Au-delà du secteur agricole, quel avenir économique voyez-vous se dessiner pour la Guinée ?
La Guinée a enregistré des résultats remarquables ces dernières années. Le niveau des investissements directs étrangers a largement augmenté, et ceci s'explique en partie par tous les efforts, toute la dynamique qui a été menée pour, justement, favoriser les investissements en Guinée. Si je prends par exemple la production de bauxite - qui a longtemps plafonné à 20 millions de tonnes par an - nous avons en quelques années multiplié la production par 4 pour atteindre aujourd’hui plus de 80 millions de tonnes par an, des niveaux jamais atteints. Les accords de partenariats avec les grandes institutions de financement se multiplient.
Ce qui est aussi remarquable, malgré la pandémie de Covid-19, c'est que la Guinée a enregistré un niveau de croissance de 5,6% en 2021 l’un des meilleurs en Afrique subsaharienne et les prévisions de croissance en 2022 sont de 5,2%. Le franc guinéen s’est aussi apprécié par rapport au dollar, autant de bons indicateurs.
Depuis l’évènement du 5 septembre 2021, il y a une forte volonté politique de refondation de l’État qui est affichée. A cet effet, de fortes mesures sont prises pour asseoir de nouvelles règles de gouvernance faisant de la justice la boussole et la lutte contre la corruption et les malversations financières une priorité du Gouvernement de la transition sous l’autorité du Colonel Mamadi Doumbouya.

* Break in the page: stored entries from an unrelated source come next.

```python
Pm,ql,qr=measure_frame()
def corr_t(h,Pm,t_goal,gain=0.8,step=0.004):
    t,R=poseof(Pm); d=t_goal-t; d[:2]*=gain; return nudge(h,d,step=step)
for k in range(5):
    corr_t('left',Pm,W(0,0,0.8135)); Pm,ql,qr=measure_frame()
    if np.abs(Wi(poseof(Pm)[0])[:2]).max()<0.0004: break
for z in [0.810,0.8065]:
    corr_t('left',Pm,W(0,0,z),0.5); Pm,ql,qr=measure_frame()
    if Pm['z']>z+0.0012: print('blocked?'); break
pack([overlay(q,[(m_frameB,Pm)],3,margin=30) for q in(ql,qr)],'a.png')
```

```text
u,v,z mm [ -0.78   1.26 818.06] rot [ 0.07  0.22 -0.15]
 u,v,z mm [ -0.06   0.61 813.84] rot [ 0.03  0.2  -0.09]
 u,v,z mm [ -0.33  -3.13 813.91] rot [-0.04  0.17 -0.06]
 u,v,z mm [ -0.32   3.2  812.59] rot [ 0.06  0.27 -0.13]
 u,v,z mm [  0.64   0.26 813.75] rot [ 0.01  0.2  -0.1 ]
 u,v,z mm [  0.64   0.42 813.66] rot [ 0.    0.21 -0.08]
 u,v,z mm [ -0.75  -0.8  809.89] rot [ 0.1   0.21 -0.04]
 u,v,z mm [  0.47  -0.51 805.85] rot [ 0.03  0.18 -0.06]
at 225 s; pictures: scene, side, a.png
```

A cet effet, une cour de répression des crimes économiques vient d’être mise en place pour la première fois. Au cours de cette période, les réformes institutionnelles nécessaires seront menées afin de bâtir des institutions fortes pour un État fort dans le but de rendre le pays plus attractif.
C’est à cela que je m’attelle au quotidien. On enregistre de plus en plus un retour d’une diaspora désireuse de mettre à disposition leurs compétences et expériences pour contribuer au développement du pays. Cette dynamique qui consiste à mettre ses connaissances au profit de son pays est un acte patriotique qui est salutaire et qui mérite d’être encouragé.